Почти каждый день езжу на речку. Купаюсь. Ты хвастала в письме, что за четыре дня успела загореть. Приедешь и меня не узнаешь. На речке у нас тоже хорошо. Как на море. Вода, правда, не соленая и Ай-Петри нет. Ничего, обойдемся! Камера на заднем колесе теперь не спускает. Новую купил. Папаня пять рублей мне оставил. И еще открыл сундук, арестованные перчатки достал. Хорошо, что с Левкой я подрался, когда он уехал. Во двор перчатки не выношу. Дома тренируюсь. Насыпал в мешок песка и подвесил на косяк. Ох, и достается мешку!
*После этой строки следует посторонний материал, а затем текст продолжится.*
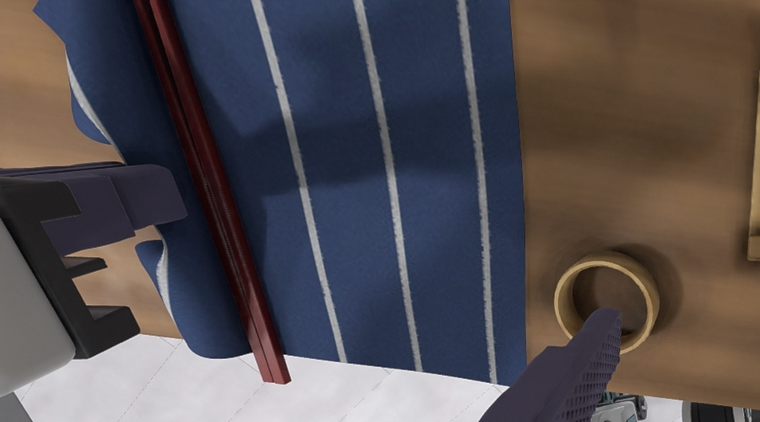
Саш, я тебе про все тогда признался, а про мел не признался. Это я таскал мел, когда ты дежурила в классе. Поспорил с ребятами, что все куски у тебя потаскаю и съем. Ребята не верили, а я съел. Чуть не вырвало, а все равно до последней крошки съел. Ты на меня не очень сердись. Больше не буду. Этого мела я теперь на всю жизнь наелся.

Да, еще новость. Шуру с пятого этажа помнишь? Маленькая такая, кура-ряба. Так вот чудеса! Спускаюсь вчера по лестнице, она — навстречу мне, и рот у нее до ушей. А я глаза вылупил: платье на Шурке, как у королевы. Зеленое и будто все из кружев. Нашей Жене-фифе такое и не снилось. «Ух ты, — говорю, — у самой королевы одолжила?»

Она прошла мимо меня важно так, а наверху обернулась. «Не одолжила. Это мое платье».

Я Веру потом спросил, что с Шуркой сделалось, и она по секрету рассказала мне. Отца-то Шуркиного, оказывается, судом на работе судили товарищеским. Грозили в тюрьму отправить, если не перестанет пить и безобразничать дома. Он, говорят, даже плакал на суде. Обещал, что пить больше не будет. Моя мама говорит: они все обещают, а потом снова за свое. А я думаю, может быть, все-таки и перестанет он пить. Ведь купил же Шурке такое дорогое платье. А она теперь его специально носит, всем показывает. Ей же приятно. Когда мне отец боксерки подарил, я тоже радовался.